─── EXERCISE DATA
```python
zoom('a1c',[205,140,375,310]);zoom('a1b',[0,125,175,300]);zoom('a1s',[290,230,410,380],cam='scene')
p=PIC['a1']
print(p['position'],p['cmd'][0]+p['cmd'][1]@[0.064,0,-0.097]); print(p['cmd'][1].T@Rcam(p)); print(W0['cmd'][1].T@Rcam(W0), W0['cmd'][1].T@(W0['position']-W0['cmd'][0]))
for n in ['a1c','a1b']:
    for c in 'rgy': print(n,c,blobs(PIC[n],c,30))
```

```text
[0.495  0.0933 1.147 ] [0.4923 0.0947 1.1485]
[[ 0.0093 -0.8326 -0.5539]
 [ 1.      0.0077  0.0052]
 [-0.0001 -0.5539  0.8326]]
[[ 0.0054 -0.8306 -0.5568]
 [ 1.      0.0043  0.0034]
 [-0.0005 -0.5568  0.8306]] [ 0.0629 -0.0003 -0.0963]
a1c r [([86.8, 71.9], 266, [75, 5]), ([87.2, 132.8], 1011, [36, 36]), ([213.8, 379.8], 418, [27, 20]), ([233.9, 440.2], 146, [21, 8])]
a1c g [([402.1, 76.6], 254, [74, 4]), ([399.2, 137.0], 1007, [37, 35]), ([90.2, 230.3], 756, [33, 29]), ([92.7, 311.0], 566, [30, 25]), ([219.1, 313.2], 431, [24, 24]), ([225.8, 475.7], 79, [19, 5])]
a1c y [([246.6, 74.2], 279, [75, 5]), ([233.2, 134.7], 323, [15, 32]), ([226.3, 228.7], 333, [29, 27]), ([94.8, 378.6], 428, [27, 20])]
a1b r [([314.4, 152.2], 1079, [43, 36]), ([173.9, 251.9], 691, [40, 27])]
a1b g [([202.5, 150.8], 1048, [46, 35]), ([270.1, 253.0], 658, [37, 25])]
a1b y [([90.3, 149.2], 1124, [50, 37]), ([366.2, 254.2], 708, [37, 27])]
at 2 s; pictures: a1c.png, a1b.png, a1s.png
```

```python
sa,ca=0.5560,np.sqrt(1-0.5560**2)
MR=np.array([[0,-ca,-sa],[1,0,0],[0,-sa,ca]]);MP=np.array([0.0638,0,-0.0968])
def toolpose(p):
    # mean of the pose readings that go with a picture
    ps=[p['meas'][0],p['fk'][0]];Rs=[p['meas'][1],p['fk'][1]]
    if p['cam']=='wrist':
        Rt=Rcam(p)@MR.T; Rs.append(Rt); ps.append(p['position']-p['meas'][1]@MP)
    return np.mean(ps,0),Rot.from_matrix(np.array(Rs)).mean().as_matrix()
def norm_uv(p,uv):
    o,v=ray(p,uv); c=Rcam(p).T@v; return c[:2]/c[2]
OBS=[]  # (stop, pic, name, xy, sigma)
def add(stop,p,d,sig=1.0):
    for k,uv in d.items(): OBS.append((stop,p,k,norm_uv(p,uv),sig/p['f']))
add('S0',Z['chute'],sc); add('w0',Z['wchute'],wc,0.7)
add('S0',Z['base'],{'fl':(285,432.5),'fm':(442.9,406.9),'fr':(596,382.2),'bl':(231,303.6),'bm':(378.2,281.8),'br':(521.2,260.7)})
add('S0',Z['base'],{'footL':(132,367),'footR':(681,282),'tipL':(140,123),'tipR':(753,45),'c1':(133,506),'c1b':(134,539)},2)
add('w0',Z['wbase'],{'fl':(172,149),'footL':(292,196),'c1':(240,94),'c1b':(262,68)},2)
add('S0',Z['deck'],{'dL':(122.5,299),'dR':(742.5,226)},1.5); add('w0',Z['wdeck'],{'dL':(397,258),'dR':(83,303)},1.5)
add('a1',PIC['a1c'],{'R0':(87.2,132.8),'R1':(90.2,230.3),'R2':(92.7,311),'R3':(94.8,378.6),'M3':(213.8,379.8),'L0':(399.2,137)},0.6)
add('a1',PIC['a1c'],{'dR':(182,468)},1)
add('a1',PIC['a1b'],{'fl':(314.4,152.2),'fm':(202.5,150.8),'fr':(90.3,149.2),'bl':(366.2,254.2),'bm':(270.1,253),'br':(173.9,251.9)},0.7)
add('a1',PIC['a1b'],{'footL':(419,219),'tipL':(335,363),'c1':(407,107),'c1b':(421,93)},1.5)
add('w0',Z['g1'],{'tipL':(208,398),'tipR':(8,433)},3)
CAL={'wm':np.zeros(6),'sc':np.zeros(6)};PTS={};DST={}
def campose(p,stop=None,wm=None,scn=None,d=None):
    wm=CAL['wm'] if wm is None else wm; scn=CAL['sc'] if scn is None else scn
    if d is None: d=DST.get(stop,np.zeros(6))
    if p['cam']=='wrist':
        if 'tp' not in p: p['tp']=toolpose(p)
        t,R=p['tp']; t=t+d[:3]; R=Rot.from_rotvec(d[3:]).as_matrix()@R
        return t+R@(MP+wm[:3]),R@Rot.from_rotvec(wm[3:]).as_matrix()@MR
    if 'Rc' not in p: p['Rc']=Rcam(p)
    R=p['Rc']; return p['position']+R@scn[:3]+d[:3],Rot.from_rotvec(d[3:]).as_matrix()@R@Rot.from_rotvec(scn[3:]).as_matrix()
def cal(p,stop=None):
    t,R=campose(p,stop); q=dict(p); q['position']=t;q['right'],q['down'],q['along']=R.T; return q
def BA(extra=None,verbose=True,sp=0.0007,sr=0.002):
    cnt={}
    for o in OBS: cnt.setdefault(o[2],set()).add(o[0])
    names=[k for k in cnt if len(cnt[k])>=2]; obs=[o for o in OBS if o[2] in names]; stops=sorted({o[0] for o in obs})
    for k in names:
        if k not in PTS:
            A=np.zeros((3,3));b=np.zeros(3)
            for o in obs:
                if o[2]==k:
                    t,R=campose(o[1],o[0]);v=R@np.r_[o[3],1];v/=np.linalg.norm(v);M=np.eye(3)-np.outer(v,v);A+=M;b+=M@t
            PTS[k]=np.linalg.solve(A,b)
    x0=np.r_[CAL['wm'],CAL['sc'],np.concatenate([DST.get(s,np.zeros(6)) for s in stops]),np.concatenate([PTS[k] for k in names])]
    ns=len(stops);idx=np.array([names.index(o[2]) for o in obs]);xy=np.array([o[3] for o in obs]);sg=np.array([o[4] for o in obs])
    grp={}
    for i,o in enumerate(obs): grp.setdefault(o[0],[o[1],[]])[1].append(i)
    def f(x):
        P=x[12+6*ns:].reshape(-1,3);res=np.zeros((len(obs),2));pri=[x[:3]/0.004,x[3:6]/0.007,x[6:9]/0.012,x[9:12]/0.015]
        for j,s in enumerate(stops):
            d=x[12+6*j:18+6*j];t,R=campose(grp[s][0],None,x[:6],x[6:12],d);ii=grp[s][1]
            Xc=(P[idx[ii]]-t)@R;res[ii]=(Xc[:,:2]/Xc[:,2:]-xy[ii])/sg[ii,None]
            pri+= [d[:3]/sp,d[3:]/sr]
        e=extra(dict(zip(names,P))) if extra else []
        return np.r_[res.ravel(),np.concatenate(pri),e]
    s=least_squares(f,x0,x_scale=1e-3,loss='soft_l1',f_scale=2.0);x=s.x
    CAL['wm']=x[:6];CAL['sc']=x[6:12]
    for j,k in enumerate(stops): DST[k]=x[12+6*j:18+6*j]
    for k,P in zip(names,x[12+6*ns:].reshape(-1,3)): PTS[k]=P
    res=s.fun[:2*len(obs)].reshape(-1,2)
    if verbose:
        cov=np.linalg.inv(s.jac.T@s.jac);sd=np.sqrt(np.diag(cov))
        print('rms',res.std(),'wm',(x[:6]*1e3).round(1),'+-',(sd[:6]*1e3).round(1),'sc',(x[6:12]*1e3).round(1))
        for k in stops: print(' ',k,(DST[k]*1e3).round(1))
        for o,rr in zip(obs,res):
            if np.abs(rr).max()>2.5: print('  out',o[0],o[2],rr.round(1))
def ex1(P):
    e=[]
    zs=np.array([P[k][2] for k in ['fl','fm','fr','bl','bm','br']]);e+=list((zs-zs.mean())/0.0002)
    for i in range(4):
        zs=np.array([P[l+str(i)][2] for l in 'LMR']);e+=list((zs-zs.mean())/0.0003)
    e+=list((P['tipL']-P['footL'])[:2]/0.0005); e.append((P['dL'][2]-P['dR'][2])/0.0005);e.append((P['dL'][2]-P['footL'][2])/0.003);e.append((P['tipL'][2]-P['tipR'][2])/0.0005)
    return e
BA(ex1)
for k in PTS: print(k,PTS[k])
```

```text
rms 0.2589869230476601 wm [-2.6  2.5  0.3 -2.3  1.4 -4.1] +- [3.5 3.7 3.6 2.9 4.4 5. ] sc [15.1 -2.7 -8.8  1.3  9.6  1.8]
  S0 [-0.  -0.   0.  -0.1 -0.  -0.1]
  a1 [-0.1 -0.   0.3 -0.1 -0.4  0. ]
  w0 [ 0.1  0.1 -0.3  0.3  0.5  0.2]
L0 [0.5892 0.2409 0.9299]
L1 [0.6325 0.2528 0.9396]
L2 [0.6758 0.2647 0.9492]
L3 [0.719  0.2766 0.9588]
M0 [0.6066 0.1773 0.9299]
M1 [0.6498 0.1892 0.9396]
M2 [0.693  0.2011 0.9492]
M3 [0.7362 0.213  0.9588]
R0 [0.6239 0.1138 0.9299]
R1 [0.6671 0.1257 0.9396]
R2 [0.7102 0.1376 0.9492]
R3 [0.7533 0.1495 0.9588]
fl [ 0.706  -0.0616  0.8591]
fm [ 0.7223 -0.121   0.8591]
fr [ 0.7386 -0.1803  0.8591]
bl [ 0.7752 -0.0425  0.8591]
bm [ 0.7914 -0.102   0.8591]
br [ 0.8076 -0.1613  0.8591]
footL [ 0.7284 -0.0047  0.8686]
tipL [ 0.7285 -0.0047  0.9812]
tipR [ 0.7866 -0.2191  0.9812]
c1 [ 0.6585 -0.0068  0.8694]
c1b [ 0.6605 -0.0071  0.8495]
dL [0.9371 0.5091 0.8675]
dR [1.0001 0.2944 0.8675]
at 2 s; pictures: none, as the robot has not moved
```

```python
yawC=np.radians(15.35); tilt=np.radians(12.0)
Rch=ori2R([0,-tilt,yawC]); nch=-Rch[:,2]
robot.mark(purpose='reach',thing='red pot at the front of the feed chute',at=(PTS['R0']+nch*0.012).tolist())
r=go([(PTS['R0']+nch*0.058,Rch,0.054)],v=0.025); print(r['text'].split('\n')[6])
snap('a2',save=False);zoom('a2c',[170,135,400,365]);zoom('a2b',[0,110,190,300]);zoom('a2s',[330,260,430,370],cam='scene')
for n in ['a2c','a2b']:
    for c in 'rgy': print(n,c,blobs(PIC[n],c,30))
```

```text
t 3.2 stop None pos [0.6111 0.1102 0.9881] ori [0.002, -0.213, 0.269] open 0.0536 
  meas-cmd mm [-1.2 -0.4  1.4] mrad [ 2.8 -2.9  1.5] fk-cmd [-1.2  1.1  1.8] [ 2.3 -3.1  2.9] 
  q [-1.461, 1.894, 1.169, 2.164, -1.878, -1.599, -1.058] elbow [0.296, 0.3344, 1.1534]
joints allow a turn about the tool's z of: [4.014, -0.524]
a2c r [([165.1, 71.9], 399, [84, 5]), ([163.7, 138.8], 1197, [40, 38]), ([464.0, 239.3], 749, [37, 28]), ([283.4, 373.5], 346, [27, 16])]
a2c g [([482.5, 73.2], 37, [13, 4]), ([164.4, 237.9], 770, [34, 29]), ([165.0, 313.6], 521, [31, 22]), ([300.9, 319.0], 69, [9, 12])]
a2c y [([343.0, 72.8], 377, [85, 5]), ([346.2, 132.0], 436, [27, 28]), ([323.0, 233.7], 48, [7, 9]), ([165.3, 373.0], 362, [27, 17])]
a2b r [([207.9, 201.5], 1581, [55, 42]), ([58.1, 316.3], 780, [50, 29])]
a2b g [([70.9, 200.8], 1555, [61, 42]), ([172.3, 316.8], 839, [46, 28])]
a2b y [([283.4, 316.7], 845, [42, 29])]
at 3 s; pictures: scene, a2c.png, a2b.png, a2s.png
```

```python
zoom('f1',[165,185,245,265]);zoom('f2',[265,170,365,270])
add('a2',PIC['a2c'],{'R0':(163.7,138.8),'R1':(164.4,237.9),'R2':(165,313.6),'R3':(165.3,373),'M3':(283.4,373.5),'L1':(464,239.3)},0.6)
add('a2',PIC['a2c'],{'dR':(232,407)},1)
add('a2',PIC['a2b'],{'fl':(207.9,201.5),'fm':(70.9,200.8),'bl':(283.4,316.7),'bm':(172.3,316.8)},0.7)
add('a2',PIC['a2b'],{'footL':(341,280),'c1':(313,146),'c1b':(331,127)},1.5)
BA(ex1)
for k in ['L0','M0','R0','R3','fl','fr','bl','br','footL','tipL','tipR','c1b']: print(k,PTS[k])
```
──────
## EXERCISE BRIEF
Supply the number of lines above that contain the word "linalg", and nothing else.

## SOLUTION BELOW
3